ABD’de ve bizde kültür
Eğitimci, yazar Nurettin Sezen Bey, ABD’den bir e-posta gönderdi. Yer darlığından mektubu çok az kısalttım:
“‘Sözlük yazmakla bölünülmez! ‘başlıklı yazınızı okudum ve beni hayli etkiledi. Dikkatimi çeken; ‘Türk Dil Kurumu (TDK) ... Darbeden sonra hükûmete bağlandı. Önceki durum fecaatti tabiî... Aşırı solun elinde oyuncak olmuştu. Yeni dönemde, Hükûmetlerin zırt-pırt müdahalesini de önleyecek tedbirler alınmalıydı. Şimdi bu yüksek kurumlar, gelen hükûmetlerin insafına bırakıldı. Allah’tan başa getirilen insanlar işi bilenler. ...’ diye devam eden sözlerinizden sonra, bana göre ‘Neler yapılmalı?’ sorusunun cevabının aranmasındaki gayretiniz ve TDK Başkanıyla olan diyaloglarınız beni ümitlendirdi. (...) ‘Prof. Kaçalin, Çin Halk Cumhuriyetinde Türkoloji çalışmalarını yakından takip ediyor.’ gerçeğiyle, “hükûmetlerin insafına bırakıldı...” tespitinizin sizleri ve yetkilileri ümitsizliğe düşürmeyeceğine inanıyorum. (...)
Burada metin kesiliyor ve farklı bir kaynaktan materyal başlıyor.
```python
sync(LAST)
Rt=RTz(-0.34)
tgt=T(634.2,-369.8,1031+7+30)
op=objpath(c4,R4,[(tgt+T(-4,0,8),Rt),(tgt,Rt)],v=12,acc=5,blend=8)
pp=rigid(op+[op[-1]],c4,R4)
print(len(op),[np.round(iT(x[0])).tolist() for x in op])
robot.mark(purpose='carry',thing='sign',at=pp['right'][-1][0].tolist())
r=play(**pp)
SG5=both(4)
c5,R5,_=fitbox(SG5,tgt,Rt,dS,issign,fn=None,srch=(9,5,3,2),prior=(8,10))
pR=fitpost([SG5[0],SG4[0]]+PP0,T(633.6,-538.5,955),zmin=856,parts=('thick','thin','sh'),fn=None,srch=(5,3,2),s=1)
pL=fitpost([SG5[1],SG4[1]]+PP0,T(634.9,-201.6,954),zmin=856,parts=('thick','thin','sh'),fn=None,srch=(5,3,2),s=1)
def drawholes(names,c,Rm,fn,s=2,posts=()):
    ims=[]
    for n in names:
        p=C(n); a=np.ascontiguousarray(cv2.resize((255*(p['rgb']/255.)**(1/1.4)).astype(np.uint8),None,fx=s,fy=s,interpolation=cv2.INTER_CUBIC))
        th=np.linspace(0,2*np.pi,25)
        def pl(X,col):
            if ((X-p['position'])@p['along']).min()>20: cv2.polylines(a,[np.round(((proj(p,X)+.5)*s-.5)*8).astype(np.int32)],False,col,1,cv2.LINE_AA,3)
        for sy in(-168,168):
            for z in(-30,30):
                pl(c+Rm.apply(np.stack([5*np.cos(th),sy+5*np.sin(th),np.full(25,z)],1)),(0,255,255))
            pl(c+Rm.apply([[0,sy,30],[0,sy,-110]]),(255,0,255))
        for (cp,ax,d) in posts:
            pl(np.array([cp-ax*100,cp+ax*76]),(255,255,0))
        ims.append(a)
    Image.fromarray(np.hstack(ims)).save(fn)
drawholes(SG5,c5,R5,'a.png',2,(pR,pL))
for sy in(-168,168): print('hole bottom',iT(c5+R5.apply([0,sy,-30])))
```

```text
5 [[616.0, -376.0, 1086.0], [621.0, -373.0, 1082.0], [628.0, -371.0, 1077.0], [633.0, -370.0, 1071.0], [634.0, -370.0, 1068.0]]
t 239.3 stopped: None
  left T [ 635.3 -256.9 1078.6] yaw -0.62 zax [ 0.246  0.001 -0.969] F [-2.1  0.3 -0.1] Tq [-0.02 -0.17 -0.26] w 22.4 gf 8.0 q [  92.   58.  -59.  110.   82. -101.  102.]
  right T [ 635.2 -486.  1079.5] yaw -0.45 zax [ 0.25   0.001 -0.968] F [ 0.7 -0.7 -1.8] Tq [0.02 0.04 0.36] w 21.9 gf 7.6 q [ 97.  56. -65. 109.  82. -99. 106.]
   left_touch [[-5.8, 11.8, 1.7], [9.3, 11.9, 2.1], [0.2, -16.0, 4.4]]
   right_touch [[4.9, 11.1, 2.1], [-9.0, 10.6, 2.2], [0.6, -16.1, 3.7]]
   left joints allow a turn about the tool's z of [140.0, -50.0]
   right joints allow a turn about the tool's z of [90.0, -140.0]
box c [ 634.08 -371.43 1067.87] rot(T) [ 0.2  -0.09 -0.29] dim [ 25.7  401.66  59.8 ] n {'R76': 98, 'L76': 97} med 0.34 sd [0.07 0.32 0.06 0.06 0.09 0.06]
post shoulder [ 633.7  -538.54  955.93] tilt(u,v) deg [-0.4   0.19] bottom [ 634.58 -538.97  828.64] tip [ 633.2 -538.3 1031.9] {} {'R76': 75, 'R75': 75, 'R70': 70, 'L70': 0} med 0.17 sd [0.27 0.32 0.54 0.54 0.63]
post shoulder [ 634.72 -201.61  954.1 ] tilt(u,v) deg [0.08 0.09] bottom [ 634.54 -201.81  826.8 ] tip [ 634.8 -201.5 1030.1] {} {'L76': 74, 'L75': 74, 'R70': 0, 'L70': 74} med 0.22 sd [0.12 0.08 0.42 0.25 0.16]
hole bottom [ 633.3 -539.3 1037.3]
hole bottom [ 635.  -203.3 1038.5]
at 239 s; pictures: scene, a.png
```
Dün akşam üniversite hocalarının da bulunduğu özel bir toplantıda, 68 kuşağından bir arkadaş, ‘Kahroluyorum; çocuklarımızı sokmuşuz bir sınav kulvarına, dil eğitimimiz, kültürümüz yok, tarihimizi bilmiyoruz. Kitap okuyan gençlerimizi göremiyoruz, 6.000 kitabım var okuyan yok.’ diyor ve genel kültürle ilgili 2 cilt kitabı okuması için bir gence veriyor ve devam ediyordu: ‘ABD’nin ekonomisine sahip ve 25-50 yıllık planları olan şirketler, geleceklerinin eğitimde olduğunu biliyor ve eğitime de yatırım yapıyor. Basın-yayın da onların elindedir.’
ABD’de okullarda dil eğitimi, iyi yetişmiş elemanlarca veriliyor. Çocuklara yönelik yayın çok fazla. Hele televizyon kanalları, bir örgün eğitim kuruluşu gibi çalışıyor. 10-15 TV. kanalı var ki, ana okulu dahil lise seviyesinde dil ve kültür eğitimini tekrar tekrar yayınlıyor.
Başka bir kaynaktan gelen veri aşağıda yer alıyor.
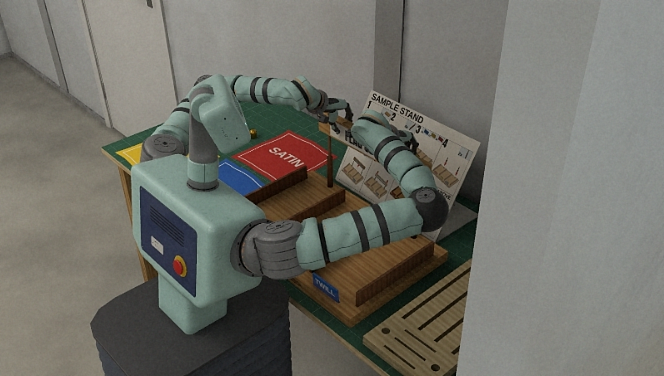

Türkiye’de, buradaki kalitede ve ısrarla yayın yapan, eğitime yönelik kanallar yok denecek kadar az. Kitap okuma alışkanlığının varlığını edebiyatçılarımız yana yakıla dile getirdiklerini her zaman görüyoruz. Kitap değil, ilköğretim diploması olanlar günlük gazeteleri okuyacak kültüre muhtaç. (...)
Bir arkadaşımız, ‘Çocuklarımın eğitimi annelerinin elinde. Bir nesil sonrakilerin Türklüklerini kaybedeceklerini görür gibiyim.’ dedi. Bu gerçek ABD’de yaşayan gençlerimizi bekleyen tehlikeler olduğu gibi Türkiye’de de kültür varlığımızı tehdit ettiğinden şüphe etmiyorum.
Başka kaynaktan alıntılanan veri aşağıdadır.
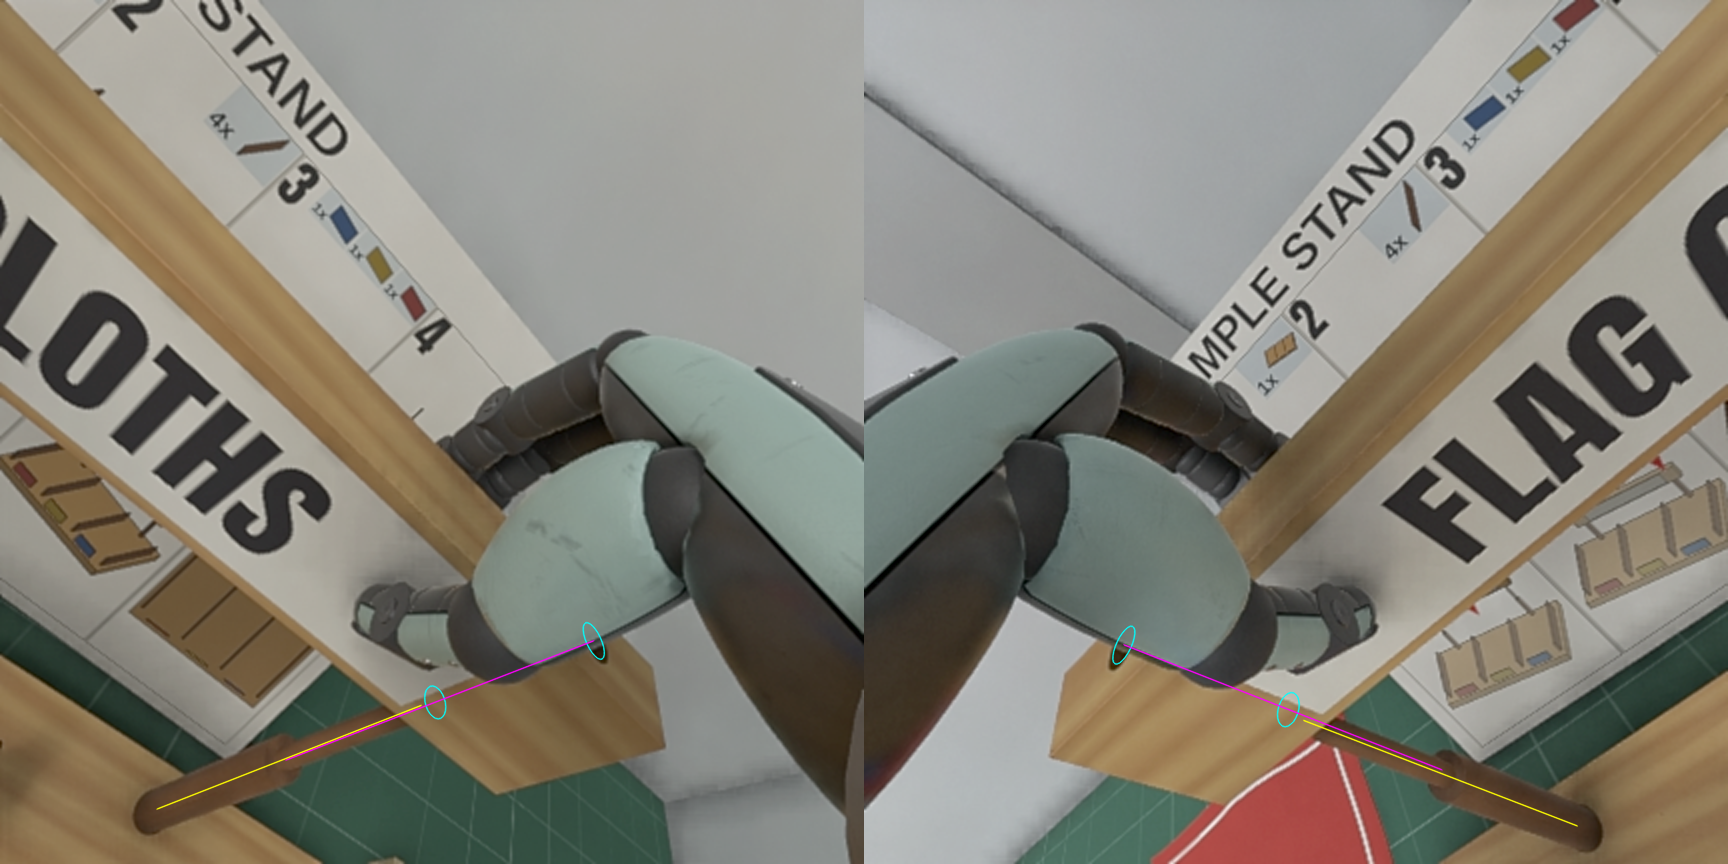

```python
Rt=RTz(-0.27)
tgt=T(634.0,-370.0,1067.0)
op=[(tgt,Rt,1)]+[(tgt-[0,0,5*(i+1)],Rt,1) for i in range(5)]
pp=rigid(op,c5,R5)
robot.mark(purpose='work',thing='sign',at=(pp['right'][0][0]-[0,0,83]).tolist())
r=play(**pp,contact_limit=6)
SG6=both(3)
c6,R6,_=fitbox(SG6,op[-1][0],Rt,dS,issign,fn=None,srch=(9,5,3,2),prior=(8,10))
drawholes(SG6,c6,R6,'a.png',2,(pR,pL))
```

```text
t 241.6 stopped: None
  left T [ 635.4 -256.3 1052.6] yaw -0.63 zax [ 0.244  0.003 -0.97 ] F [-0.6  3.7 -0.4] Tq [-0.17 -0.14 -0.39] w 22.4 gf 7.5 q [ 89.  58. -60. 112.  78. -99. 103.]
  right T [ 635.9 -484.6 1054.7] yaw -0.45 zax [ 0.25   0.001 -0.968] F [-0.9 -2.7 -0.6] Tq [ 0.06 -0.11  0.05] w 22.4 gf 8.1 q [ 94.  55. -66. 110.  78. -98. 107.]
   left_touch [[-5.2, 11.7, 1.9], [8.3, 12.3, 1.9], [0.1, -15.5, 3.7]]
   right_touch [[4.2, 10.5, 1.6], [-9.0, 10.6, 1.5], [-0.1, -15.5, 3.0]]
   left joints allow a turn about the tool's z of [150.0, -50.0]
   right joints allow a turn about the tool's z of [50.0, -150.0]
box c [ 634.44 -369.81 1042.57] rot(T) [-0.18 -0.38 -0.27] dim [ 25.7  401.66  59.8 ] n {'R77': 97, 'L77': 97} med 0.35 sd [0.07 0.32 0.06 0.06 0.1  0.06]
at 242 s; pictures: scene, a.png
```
Florida/Orlanda’da, T. Fikret’in oğlu Halûk’u düşünmem uykularımı kaçırmıştı. Ben Halûk’a ‘Kültürler Savaşı’nda, cephede kaybedilen ilk neferlerden biri olarak bakıyorum. Kürtçe sözlük vs. değil, Türkiye’de baskın yabancı kültürlerin dejenerasyonunun engellenmesi ve Türkiye dışındaki varlığımızın korunarak güçlendirilmesi için çaba göstereceğinizi ümit ederek sizlere başarılar temenni ediyorum.”